Apesar de uma resistência interna, tenho feito um exercício quase diário de abrir a mão e soltar coisas, pessoas e fatos. Meu desapego decretado começa pelas roupas que já não me servem mais, mas que eu guardava na esperança de perder as formas que interrompem o natural fluxo da subida do fecho da calça. O sapato que machuca; o vestido que exibe o que não me interessa tornar público; a blusa amassa meu corpo. Deixo ir.
O mesmo vale para as pessoas. Guardo no coração todos com quem compartilhei bons, e também os maus momentos, mas é chegada a hora de permitir que uns sigam seu próprio caminho. Gratidão pelo encontro, mas a porta está aberta: podem ir. Dá medo perder, de se arrepender, mas nós também devemos seguir novas rotas, esbarrar com novos sorrisos, dividir novos pensamentos, aprender a lidar com gênios mais dóceis e com personalidades ainda mais difíceis do que a sua.
O que exige muito esforço para o encaixe não é seu. Deixe ir. O nosso chega suave e só se acomoda. É preciso acreditar. Sempre defendi essa tese e nunca precisei de guru para reforçá-la. Não importa se em Deus, no Universo, nos orixás, na sua intuição, nas mônadas, nos gnomos, nas bruxas ou em seres de outros planeta – ou no que faça sentido para você –, mas creia que tudo na vida tem um ciclo, não importa a crença.
Tem horas que é preciso deixar para trás e só se entregar à sorte, ao destino, ao merecimento e confiar que o melhor ainda está por vir. Sei que não é um exercício fácil, mas se pensarmos bem, fazemos a nossa parte e o resto acontece como nós queremos ou não, sem controle. Então, deixe fluir.
Se nada disso te convencer, escute atentamente a provocação da artista mexicana Frida Kahlo. Ela foi sábia quando decretou: “Onde não puderes amar, não te demores!” É exatamente isso! Em um realidade de incertezas, use o coração como bússola. O que faz você ter vontade de levantar todos os dias na cama? Quem te tira um sorriso ou rouba seu sono antes de um encontro? Qual ausência é a mais presente na sua vida? Eu quero amar meu trabalho, quero estar pertos dos amigos que escolhi. Quero um amor maior do que uma companhia acomodada, fria, ainda que costumeira. Não quero. Pode ir!

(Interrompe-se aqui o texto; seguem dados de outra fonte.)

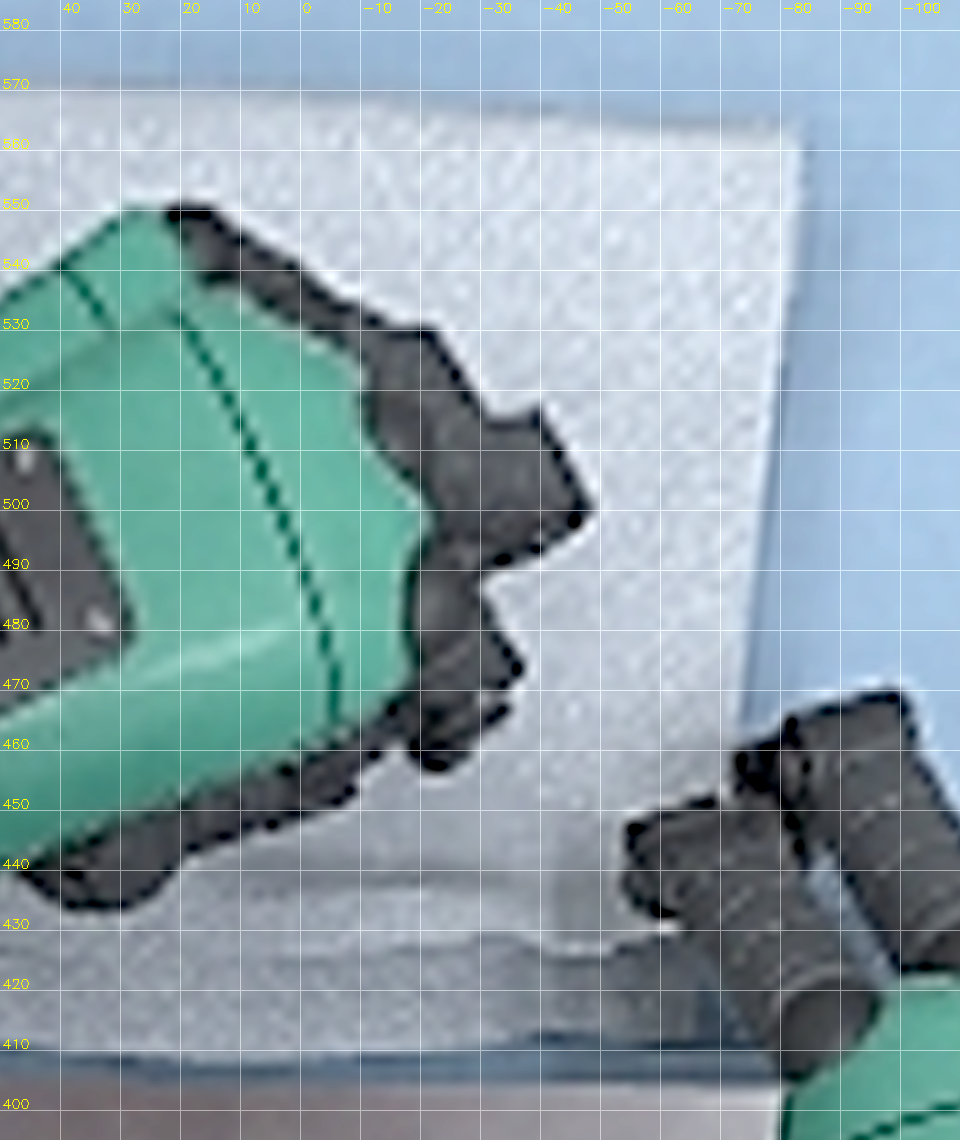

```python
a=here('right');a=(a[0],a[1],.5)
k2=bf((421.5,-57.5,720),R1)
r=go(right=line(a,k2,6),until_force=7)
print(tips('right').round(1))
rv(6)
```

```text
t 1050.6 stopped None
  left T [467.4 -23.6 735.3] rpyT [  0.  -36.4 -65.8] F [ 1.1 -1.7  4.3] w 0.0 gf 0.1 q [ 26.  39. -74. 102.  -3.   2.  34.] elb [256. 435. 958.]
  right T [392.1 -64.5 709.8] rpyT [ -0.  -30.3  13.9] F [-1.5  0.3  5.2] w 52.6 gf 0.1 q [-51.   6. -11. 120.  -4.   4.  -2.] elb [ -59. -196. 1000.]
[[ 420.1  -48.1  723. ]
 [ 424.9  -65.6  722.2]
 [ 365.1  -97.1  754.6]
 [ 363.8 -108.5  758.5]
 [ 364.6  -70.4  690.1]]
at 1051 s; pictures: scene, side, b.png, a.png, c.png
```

Acredito na sabedoria do ritmo cardíaco. Se ele esmorece, é hora de procurar o que o acelera. A vida é muito passageira e precisa ter propósito. Isso não é frase de autoajuda. Basta olhar para o lado. Um vírus que chega e arranca pessoas, sonhos, a saúde de milhares. Uma reposta da natureza oprimida que deixa claro quem manda de verdade neste planeta e arrasta com a água gente amada e seus bens materiais. Um furação e o vento veloz chega e só deixa poeira. Sobra você e o que importa: a ferramenta de orientação que funciona no seu peito.

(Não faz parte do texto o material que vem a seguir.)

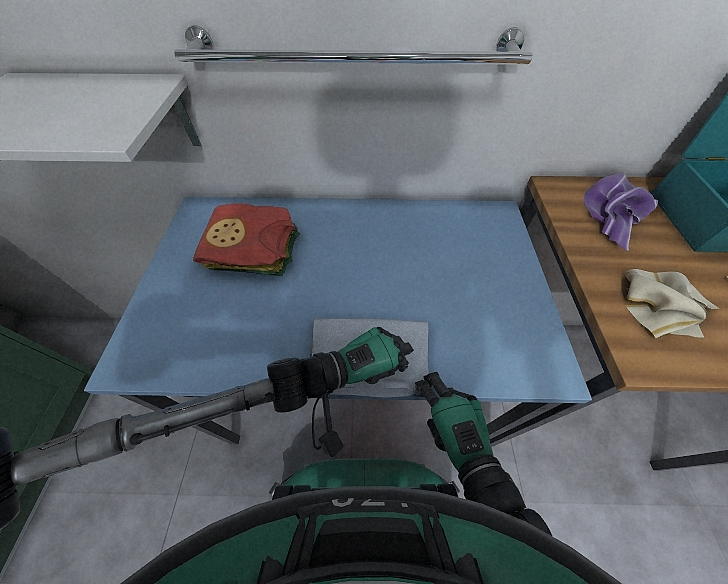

Não temos nada, exceto o que nos faz sentido. Não importa o quanto você ganha de dinheiro, quantos seguidores você soma nas redes sociais, o tamanho da sua casa, a beleza do seu companheiro. Troque isso pelo prazer de explorar um talento profissional; pelo poucos amigos de carne, osso e presença; pelo endereço que te traga paz e pelo amor que sossegue sua alma. O resto, dispense!
O que não nos acrescenta é só mais coleção acumulada pelo medo e pelo apego. Sem uma bela faxina de coragem, não sobra espaço para o novo, para a emoção, para o que importa. Lugar ocupado, não deixa vaga para o que deve realmente chegar.